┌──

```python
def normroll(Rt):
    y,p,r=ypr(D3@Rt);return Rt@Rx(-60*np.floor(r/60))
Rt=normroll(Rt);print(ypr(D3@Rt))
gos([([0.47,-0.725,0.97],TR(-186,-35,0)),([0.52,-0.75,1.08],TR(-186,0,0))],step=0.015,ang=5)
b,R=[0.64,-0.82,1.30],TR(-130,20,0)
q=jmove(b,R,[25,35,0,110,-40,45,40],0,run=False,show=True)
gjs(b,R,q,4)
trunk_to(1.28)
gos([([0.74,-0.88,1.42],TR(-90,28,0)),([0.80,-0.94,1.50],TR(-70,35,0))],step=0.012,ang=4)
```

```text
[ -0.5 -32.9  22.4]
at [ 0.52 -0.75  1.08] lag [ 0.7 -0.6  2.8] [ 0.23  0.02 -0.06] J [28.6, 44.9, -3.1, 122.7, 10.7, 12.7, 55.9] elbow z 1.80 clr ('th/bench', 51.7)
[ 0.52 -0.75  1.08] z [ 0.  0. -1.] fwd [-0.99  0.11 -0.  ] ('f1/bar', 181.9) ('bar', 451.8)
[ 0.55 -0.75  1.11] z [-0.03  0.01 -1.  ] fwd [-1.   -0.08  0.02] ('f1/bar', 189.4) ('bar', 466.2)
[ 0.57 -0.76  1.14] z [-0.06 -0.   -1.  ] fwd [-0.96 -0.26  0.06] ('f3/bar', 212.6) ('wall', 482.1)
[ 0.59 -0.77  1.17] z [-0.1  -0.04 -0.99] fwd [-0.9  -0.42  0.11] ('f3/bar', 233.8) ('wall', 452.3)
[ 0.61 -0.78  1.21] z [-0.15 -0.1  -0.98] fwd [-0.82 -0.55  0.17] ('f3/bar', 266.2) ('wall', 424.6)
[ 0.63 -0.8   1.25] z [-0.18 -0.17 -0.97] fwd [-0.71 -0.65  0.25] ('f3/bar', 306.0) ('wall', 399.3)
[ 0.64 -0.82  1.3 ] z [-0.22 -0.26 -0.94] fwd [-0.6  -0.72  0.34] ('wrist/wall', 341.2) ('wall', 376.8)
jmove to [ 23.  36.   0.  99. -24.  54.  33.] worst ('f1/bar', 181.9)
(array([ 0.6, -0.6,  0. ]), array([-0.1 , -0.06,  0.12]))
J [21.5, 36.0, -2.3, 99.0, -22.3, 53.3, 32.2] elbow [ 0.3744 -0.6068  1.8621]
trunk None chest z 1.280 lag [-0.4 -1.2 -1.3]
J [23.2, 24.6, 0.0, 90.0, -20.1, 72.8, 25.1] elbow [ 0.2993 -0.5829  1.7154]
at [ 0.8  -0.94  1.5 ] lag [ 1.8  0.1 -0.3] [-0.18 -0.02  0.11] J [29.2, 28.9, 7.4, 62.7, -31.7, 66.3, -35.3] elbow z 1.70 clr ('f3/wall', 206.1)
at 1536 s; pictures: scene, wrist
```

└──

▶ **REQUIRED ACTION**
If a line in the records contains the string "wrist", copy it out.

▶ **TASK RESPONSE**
[ 0.64 -0.82  1.3 ] z [-0.22 -0.26 -0.94] fwd [-0.6  -0.72  0.34] ('wrist/wall', 341.2) ('wall', 376.8)
at 1536 s; pictures: scene, wrist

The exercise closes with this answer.